WHY AUTOMATION IS THE ANSWER

Think about your daily habits.

Most likely, you brush your teeth every day and don’t even think about. It doesn’t take willpower to brush your teeth. It’s automatic.

Now think about something you’d like to do but are struggling with; perhaps it is to quit smoking, lose weight, or spend less.

These things are difficult to do. They take conscious effort—active self-regulation—to achieve. Meanwhile, the corresponding bad habits (smoking, overeating, spending money) have become automatic.

But talk to somebody who has successfully changed a habit—for example, a daily exerciser—and you’ll hear that  it’s the good habitthat is now automatic. Getting out of bed to jog becomes as routine as brushing your teeth.

Your brain has an autopilot!

When your can teach your brain to include a habit on autopilot, maintaining it takes much less effort, if any at all. Better yet, seemingly tiny habits can have big ripple effects.

In the book Willpower: Rediscovering the Greatest Human Strength, the authors explain how even small automatic behaviors can trigger better decisions. For example, have you have ever felt like when you’re well dressed, you work harder? There’s something to that.
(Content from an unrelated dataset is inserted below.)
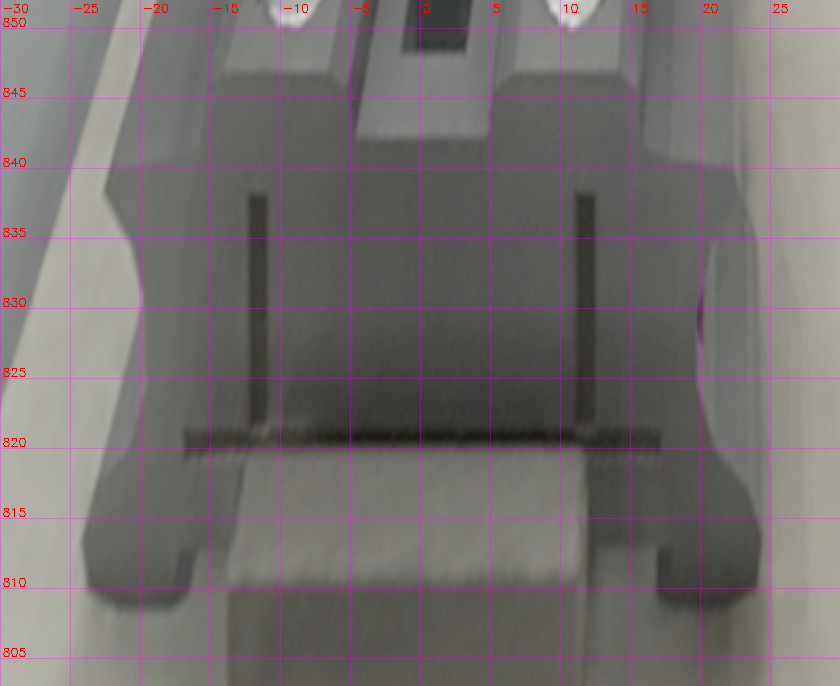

Studies show that little habits like shaving, dressing neatly, and keeping an organized home correlate to more self-control in other areas of life. People who exhibit these behaviors are more likely to exercise, eat less, moderate alcohol, even use condoms more often.

So the more good habits you can put on autopilot, the more success you may have regulating other areas of your life.

And when it comes to putting your money on autopilot, your brain has an ally in technology. Twenty years ago, automated personal finances were impossible. Having your paycheck directly deposited was still cutting edge, and paying bills meant cutting a check every single month. Today, it’s not only possible to have an entirely electronic checking account, it’s becoming the norm to do away with paper checks altogether. And these new financial technologies make it possible to put your money entirely on autopilot.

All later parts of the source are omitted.